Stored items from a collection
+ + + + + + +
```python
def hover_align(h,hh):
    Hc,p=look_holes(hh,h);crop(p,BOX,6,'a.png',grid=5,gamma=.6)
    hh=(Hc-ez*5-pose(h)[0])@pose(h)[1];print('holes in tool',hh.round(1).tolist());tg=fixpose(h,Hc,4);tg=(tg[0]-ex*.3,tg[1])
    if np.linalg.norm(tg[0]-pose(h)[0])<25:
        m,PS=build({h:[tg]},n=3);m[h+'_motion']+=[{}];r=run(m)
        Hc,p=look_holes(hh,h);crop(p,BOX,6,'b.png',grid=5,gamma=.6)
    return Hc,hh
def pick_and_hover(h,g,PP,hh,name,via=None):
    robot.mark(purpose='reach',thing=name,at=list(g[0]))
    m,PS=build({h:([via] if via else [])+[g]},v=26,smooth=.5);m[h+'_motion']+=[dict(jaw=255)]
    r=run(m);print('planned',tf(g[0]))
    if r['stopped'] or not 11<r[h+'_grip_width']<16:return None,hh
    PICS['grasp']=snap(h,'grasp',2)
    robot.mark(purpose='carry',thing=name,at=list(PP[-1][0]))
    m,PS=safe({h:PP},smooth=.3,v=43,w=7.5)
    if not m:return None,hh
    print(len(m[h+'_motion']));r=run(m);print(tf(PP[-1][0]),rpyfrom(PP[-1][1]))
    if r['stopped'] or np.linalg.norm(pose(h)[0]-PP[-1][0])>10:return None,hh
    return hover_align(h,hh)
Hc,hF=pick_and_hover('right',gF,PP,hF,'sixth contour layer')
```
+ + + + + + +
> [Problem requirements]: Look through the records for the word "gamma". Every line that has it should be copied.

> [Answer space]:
    Hc,p=look_holes(hh,h);crop(p,BOX,6,'a.png',grid=5,gamma=.6)
        Hc,p=look_holes(hh,h);crop(p,BOX,6,'b.png',grid=5,gamma=.6)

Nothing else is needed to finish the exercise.